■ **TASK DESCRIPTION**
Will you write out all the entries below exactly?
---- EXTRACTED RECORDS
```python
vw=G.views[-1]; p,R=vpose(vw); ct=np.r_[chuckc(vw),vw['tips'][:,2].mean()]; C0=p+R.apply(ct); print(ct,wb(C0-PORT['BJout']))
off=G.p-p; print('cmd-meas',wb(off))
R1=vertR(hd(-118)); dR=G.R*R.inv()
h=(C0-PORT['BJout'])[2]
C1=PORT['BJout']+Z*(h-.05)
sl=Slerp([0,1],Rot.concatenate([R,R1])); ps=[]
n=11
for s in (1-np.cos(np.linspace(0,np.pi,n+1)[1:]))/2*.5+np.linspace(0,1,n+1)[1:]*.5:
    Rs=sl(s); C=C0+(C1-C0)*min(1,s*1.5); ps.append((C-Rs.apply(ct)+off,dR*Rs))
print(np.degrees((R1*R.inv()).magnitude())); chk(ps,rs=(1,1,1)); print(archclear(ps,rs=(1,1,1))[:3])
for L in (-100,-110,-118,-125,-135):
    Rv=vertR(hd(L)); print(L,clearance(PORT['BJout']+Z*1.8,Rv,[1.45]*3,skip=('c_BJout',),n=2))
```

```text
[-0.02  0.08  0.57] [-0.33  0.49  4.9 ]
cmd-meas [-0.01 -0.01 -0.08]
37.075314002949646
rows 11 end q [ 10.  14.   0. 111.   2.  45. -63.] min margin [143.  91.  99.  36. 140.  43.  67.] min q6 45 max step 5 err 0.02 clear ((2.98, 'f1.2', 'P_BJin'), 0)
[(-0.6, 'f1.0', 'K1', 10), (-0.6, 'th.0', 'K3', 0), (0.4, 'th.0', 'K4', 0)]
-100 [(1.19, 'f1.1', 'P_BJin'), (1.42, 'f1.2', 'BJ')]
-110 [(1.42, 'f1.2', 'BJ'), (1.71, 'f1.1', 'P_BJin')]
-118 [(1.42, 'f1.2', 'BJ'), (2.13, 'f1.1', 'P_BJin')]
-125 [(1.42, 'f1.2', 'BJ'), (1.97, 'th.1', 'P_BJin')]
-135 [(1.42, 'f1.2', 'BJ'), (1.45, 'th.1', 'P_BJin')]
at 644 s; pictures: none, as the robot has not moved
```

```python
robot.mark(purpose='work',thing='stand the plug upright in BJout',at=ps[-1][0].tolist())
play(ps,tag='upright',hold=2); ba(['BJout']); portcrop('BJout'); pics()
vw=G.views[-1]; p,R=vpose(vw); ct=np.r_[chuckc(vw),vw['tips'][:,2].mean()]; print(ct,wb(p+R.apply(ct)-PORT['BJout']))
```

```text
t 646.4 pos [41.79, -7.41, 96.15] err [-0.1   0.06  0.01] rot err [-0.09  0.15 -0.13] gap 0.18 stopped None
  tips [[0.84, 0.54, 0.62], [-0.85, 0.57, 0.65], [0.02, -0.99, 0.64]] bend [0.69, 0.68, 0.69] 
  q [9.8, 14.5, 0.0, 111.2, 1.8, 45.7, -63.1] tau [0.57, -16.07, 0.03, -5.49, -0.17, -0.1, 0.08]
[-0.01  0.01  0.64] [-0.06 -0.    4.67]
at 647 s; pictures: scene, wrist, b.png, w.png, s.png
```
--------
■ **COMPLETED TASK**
```python
vw=G.views[-1]; p,R=vpose(vw); ct=np.r_[chuckc(vw),vw['tips'][:,2].mean()]; C0=p+R.apply(ct); print(ct,wb(C0-PORT['BJout']))
off=G.p-p; print('cmd-meas',wb(off))
R1=vertR(hd(-118)); dR=G.R*R.inv()
h=(C0-PORT['BJout'])[2]
C1=PORT['BJout']+Z*(h-.05)
sl=Slerp([0,1],Rot.concatenate([R,R1])); ps=[]
n=11
for s in (1-np.cos(np.linspace(0,np.pi,n+1)[1:]))/2*.5+np.linspace(0,1,n+1)[1:]*.5:
    Rs=sl(s); C=C0+(C1-C0)*min(1,s*1.5); ps.append((C-Rs.apply(ct)+off,dR*Rs))
print(np.degrees((R1*R.inv()).magnitude())); chk(ps,rs=(1,1,1)); print(archclear(ps,rs=(1,1,1))[:3])
for L in (-100,-110,-118,-125,-135):
    Rv=vertR(hd(L)); print(L,clearance(PORT['BJout']+Z*1.8,Rv,[1.45]*3,skip=('c_BJout',),n=2))
```

```text
[-0.02  0.08  0.57] [-0.33  0.49  4.9 ]
cmd-meas [-0.01 -0.01 -0.08]
37.075314002949646
rows 11 end q [ 10.  14.   0. 111.   2.  45. -63.] min margin [143.  91.  99.  36. 140.  43.  67.] min q6 45 max step 5 err 0.02 clear ((2.98, 'f1.2', 'P_BJin'), 0)
[(-0.6, 'f1.0', 'K1', 10), (-0.6, 'th.0', 'K3', 0), (0.4, 'th.0', 'K4', 0)]
-100 [(1.19, 'f1.1', 'P_BJin'), (1.42, 'f1.2', 'BJ')]
-110 [(1.42, 'f1.2', 'BJ'), (1.71, 'f1.1', 'P_BJin')]
-118 [(1.42, 'f1.2', 'BJ'), (2.13, 'f1.1', 'P_BJin')]
-125 [(1.42, 'f1.2', 'BJ'), (1.97, 'th.1', 'P_BJin')]
-135 [(1.42, 'f1.2', 'BJ'), (1.45, 'th.1', 'P_BJin')]
at 644 s; pictures: none, as the robot has not moved
```

```python
robot.mark(purpose='work',thing='stand the plug upright in BJout',at=ps[-1][0].tolist())
play(ps,tag='upright',hold=2); ba(['BJout']); portcrop('BJout'); pics()
vw=G.views[-1]; p,R=vpose(vw); ct=np.r_[chuckc(vw),vw['tips'][:,2].mean()]; print(ct,wb(p+R.apply(ct)-PORT['BJout']))
```

```text
t 646.4 pos [41.79, -7.41, 96.15] err [-0.1   0.06  0.01] rot err [-0.09  0.15 -0.13] gap 0.18 stopped None
  tips [[0.84, 0.54, 0.62], [-0.85, 0.57, 0.65], [0.02, -0.99, 0.64]] bend [0.69, 0.68, 0.69] 
  q [9.8, 14.5, 0.0, 111.2, 1.8, 45.7, -63.1] tau [0.57, -16.07, 0.03, -5.49, -0.17, -0.1, 0.08]
[-0.01  0.01  0.64] [-0.06 -0.    4.67]
at 647 s; pictures: scene, wrist, b.png, w.png, s.png
```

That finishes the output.